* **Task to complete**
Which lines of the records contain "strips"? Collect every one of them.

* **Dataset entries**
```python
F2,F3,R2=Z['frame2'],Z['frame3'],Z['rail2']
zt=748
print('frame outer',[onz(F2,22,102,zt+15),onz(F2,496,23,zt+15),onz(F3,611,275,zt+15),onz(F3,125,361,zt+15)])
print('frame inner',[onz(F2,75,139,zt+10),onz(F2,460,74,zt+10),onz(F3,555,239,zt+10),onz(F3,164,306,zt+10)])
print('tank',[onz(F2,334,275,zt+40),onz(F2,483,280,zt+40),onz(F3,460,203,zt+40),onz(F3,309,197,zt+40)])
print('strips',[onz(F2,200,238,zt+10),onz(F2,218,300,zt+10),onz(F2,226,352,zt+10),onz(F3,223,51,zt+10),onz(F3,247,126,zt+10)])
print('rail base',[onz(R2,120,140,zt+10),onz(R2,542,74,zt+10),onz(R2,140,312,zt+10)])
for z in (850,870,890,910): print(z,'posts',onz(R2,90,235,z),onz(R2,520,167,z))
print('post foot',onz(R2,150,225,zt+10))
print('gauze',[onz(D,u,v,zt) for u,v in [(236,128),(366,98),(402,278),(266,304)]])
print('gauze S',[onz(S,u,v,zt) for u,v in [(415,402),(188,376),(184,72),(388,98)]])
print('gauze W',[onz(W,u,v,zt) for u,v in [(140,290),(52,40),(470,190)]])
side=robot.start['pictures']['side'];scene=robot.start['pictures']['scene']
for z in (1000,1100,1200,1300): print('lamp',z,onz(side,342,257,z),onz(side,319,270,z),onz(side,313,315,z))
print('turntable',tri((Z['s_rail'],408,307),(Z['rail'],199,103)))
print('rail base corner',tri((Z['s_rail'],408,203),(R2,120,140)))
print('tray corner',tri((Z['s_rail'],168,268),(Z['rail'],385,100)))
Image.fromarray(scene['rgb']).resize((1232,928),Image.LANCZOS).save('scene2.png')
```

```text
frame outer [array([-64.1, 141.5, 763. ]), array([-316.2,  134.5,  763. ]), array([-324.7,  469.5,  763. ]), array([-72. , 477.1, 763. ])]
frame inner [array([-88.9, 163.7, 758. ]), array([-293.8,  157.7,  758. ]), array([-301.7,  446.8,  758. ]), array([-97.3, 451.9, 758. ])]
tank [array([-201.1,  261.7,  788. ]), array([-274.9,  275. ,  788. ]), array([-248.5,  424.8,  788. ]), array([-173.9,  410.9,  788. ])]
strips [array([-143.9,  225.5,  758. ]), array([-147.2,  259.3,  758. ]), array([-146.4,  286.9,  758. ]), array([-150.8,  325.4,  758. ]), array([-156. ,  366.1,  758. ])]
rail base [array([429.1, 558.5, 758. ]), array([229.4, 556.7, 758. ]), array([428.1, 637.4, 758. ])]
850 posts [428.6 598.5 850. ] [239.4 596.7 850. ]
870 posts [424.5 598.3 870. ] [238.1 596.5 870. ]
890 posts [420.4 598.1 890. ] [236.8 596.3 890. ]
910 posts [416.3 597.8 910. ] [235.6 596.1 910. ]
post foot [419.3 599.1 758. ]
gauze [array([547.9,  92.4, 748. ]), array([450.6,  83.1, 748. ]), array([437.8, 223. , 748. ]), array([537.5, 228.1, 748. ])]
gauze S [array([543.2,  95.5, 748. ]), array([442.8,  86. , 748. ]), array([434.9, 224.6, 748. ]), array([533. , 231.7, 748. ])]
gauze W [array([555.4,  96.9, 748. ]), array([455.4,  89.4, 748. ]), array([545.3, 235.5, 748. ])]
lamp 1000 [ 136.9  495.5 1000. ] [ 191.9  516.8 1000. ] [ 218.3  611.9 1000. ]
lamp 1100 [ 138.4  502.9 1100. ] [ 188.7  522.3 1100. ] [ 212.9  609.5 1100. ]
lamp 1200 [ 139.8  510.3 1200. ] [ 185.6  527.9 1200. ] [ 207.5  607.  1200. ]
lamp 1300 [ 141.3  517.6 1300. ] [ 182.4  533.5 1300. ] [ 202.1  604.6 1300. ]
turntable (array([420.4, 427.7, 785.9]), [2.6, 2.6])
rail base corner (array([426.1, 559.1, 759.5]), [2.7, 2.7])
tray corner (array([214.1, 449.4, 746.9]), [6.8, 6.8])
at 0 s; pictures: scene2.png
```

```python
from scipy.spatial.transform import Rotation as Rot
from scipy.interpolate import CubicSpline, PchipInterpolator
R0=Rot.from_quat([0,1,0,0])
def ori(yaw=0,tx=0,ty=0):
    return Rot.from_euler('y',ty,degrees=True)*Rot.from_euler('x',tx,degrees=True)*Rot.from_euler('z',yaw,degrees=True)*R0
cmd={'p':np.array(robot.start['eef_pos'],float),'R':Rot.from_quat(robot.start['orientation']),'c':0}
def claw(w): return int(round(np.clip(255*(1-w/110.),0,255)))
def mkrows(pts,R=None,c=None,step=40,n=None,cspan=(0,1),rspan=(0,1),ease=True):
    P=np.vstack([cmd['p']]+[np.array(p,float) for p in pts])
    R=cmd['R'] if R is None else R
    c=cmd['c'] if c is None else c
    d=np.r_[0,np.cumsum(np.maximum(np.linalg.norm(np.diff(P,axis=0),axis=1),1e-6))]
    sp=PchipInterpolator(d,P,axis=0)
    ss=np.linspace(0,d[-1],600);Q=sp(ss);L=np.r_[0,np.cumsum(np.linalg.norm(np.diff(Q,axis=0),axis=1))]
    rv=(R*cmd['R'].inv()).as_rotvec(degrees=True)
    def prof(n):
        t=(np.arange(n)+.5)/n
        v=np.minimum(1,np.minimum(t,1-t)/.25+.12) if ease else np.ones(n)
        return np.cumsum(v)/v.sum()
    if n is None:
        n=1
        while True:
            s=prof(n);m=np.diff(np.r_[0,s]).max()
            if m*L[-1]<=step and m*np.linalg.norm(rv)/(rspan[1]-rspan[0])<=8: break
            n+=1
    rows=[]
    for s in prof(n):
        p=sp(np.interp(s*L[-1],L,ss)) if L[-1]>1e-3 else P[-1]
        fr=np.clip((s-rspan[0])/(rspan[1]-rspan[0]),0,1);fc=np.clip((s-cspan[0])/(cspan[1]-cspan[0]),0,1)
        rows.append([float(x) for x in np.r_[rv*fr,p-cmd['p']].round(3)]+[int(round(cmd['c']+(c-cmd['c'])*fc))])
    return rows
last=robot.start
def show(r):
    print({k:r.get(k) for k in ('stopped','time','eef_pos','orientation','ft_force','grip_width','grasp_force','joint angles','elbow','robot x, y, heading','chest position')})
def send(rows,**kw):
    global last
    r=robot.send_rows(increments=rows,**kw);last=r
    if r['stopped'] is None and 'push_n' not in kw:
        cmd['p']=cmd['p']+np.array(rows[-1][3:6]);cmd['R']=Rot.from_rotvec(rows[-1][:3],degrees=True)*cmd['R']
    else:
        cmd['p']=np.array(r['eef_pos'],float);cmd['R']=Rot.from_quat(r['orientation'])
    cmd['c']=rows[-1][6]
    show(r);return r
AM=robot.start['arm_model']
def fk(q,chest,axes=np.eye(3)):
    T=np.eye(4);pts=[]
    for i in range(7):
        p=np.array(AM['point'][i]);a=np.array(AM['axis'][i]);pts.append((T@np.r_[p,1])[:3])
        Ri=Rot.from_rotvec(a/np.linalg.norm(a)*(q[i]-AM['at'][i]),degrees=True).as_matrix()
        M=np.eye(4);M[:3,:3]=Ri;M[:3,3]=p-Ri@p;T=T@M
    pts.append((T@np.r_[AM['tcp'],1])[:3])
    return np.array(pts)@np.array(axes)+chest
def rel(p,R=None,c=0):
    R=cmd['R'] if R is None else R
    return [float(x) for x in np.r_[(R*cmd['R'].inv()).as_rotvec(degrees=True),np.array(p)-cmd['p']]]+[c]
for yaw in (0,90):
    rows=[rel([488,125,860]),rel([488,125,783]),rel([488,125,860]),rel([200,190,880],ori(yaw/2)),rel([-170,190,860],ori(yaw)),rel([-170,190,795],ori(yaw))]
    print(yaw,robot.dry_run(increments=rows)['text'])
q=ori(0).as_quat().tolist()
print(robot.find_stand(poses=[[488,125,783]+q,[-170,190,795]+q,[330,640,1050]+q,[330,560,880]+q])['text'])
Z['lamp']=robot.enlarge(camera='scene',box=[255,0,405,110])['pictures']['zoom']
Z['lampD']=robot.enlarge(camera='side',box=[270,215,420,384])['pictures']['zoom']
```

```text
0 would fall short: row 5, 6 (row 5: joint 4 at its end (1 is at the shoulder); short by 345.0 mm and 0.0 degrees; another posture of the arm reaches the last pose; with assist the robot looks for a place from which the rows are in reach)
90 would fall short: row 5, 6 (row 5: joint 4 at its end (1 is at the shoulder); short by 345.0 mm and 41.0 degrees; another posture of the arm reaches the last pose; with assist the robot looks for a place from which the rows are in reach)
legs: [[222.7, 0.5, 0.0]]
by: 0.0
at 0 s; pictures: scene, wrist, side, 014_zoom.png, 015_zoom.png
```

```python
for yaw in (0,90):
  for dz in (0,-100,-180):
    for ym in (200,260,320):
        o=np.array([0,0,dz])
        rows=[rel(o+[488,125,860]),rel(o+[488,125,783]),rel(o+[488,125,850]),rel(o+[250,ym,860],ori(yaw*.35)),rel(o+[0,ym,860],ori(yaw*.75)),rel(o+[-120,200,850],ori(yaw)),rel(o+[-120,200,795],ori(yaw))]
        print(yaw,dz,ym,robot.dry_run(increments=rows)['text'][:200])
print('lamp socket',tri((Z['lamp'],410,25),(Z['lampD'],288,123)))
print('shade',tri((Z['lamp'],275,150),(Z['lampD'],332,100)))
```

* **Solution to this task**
print('strips',[onz(F2,200,238,zt+10),onz(F2,218,300,zt+10),onz(F2,226,352,zt+10),onz(F3,223,51,zt+10),onz(F3,247,126,zt+10)])
strips [array([-143.9,  225.5,  758. ]), array([-147.2,  259.3,  758. ]), array([-146.4,  286.9,  758. ]), array([-150.8,  325.4,  758. ]), array([-156. ,  366.1,  758. ])]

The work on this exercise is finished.